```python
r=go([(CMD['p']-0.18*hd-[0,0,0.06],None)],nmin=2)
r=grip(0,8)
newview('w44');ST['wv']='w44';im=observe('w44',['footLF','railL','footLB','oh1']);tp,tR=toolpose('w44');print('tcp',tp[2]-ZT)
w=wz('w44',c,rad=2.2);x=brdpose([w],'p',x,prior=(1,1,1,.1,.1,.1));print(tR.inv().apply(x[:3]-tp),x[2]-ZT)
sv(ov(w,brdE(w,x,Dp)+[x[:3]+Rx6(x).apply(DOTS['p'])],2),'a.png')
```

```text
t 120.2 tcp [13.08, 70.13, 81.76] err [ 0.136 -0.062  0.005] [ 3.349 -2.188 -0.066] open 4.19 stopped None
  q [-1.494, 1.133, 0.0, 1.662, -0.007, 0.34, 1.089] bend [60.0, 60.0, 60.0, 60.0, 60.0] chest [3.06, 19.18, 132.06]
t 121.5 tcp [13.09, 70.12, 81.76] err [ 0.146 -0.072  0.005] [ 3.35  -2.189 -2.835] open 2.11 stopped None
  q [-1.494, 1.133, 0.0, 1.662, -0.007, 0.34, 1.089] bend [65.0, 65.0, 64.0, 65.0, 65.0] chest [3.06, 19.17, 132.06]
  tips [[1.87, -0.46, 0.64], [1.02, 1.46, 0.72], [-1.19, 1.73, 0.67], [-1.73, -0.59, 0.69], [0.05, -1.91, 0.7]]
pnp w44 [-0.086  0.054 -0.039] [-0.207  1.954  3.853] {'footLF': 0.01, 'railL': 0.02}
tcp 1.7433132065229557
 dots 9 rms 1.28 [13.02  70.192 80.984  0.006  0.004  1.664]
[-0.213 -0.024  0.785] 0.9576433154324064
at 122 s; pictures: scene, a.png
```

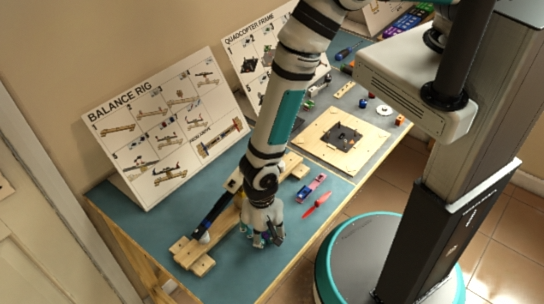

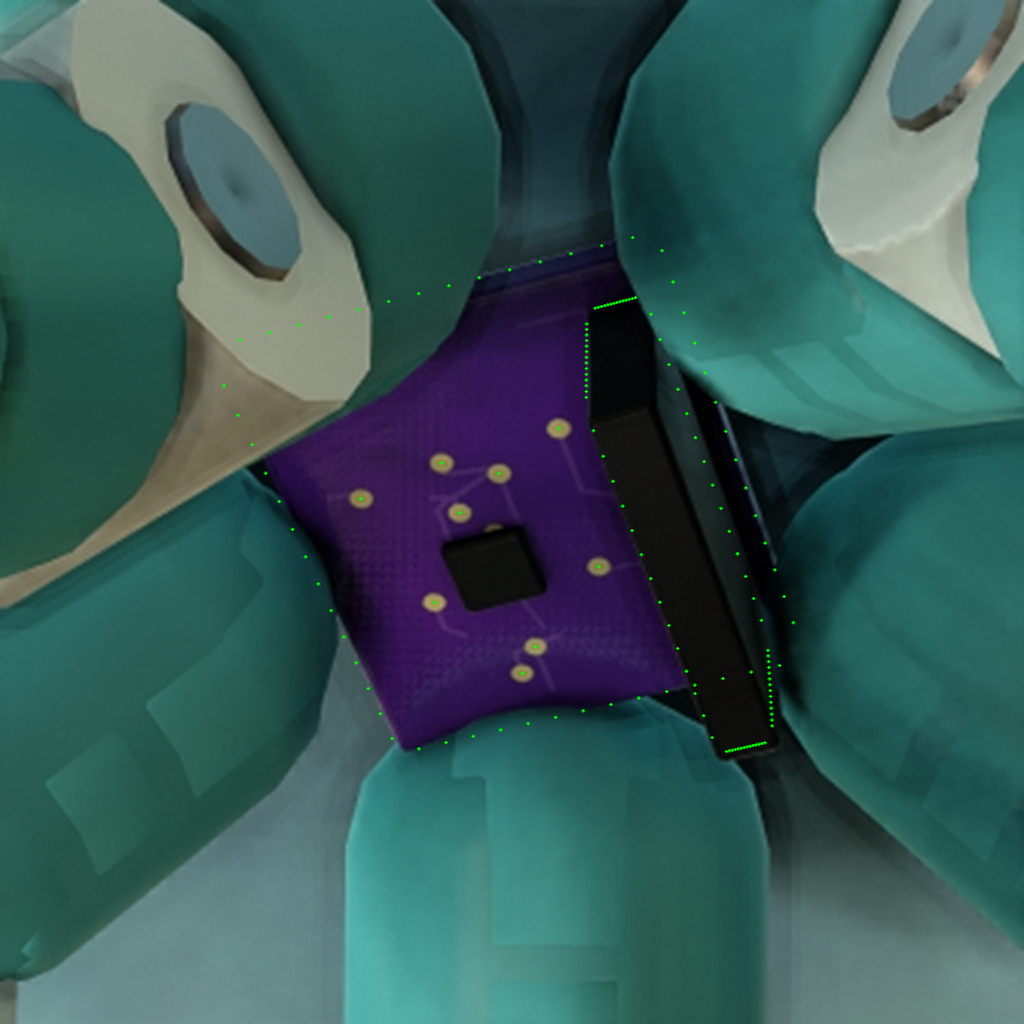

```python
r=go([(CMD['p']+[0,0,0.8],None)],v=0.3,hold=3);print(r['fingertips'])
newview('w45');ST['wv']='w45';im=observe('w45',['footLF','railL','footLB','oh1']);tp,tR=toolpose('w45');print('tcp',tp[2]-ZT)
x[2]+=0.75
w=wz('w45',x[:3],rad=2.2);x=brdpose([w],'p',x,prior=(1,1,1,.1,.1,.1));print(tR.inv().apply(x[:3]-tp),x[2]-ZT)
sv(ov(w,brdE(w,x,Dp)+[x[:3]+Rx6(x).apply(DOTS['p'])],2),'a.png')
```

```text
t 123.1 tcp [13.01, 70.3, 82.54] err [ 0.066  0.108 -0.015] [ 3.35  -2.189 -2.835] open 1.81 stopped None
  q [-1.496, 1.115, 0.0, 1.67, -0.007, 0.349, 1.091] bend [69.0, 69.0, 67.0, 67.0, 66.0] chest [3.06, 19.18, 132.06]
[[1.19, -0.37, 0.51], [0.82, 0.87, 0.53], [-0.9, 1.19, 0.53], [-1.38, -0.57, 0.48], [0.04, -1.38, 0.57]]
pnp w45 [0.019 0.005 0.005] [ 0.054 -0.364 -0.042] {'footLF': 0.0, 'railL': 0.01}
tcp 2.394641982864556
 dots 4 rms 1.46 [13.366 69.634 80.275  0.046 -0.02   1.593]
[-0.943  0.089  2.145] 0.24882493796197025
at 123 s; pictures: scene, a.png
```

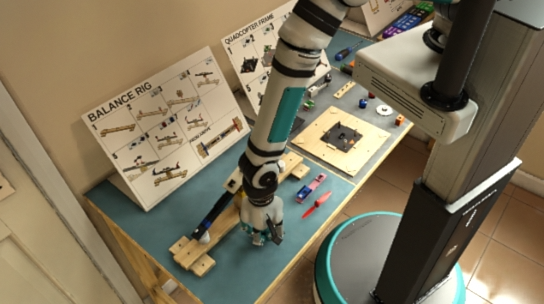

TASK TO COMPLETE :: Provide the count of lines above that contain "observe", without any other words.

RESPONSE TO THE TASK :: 2